Colombia was once Latin America's kidnapping capital, where Marxist guerrillas took hostages and held them for months, even years, in recondite jungle camps, using them as political bargaining chips or human shields. But in recent years, as drug cartels in Mexico have branched out into other forms of crime, kidnapping there has become a lucrative cash industry.
According to a recent Mexican congressional report, kidnappings have increased 317 percent in the country since 2005, and some 75 percent of abductions go unreported. The study also estimated that current or former Mexican soldiers or police were involved in 22 percent of the crimes.
The country's lurid violence and growing fears of kidnapping have driven many well-to-do families and business executives to relocate to the U.S. side.

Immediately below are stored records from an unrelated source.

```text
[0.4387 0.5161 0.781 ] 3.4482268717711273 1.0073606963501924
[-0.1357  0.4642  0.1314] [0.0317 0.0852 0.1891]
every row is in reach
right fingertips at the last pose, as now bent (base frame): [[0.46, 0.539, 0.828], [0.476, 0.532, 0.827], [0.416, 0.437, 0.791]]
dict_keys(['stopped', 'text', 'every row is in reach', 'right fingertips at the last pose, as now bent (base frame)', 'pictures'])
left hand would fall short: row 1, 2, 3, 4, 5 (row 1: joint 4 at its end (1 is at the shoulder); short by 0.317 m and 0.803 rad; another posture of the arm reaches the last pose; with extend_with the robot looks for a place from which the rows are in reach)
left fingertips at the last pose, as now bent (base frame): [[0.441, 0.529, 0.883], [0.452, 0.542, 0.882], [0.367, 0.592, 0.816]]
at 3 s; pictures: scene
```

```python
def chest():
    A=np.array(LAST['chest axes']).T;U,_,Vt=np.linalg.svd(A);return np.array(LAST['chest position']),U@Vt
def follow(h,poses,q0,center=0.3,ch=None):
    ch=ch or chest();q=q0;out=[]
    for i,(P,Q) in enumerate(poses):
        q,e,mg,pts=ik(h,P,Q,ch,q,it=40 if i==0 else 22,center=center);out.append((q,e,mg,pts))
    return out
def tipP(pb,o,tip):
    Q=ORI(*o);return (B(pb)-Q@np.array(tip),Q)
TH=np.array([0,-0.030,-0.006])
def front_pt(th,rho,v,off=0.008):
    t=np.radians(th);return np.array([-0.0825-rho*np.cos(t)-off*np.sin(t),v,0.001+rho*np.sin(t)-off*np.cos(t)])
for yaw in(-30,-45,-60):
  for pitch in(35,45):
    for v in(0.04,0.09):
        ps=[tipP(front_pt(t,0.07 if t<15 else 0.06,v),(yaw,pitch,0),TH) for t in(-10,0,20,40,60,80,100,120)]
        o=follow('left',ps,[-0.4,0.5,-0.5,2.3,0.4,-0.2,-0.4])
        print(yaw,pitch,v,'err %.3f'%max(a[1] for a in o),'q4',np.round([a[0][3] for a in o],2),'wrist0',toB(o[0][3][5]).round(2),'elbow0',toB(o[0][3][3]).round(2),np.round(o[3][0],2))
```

But while the move can make them physically safer, they may become more vulnerable to cross-border extortion schemes by gangs eager to snatch employees or family members who remain in Mexico.
Some abductions are the product of meticulous stalking by professionalized kidnapping rings who research their victims' assets to better calculate their ransom demands. Other victims are held hostage and menaced with death for as little as a few hundred dollars.
U.S. authorities and kidnapping experts say the gangs are increasingly torturing and mutilating victims, cutting off ears, noses and other extremities, then making videotapes to send to the victims' families or mailing the detached body parts. New, inexperienced criminals are also getting involved, making negotiations more volatile.
"The amateurs are more dangerous than the more sophisticated groups because they're unpredictable, less disciplined, and they're scared," said Kerry McCown, a consultant with New York-based Altegrity Risk International, which provides global kidnapping and ransom negotiation services.
As a general approach, consultants say they try to talk criminals down from ransom demands that may be excessive or financially impossible for their clients to meet, while taking great care not to anger them and risk further harm to the victims.
If a U.S. citizen is kidnapped in Mexico, or anywhere else, the FBI mobilizes agents to respond once the incident is reported.
For that reason, consultants said, the Mexican gangs tend to prey mostly on Mexicans or other Latin Americans.
Armand Gadoury, an executive with Reston-based Clayton Consultants, a division of the security contracting firm Triple Canopy that claims to have resolved 1,500 kidnapping and extortion cases worldwide, said private firms may have a somewhat different goal than law enforcement agencies.
"Our objective is to get the victim out the quickest and safest we can, and those can be at odds when another objective is catching bad guys or reducing crime. And that can put the safety of the victim in jeopardy," he said.
Gadoury said the company's Mexico caseload doubled in 2010.
Mexican officials said they have tried to improve public trust and encourage victims to step forward, developing special vetted units with help from the FBI and other U.S. agencies. But they also acknowledged that victims may turn to private help.
"It is unfortunately an unavoidable consequence," said Mexico's ambassador to the United States, Arturo Sarukhan, "but one that I believe both governments are watching closely and carefully."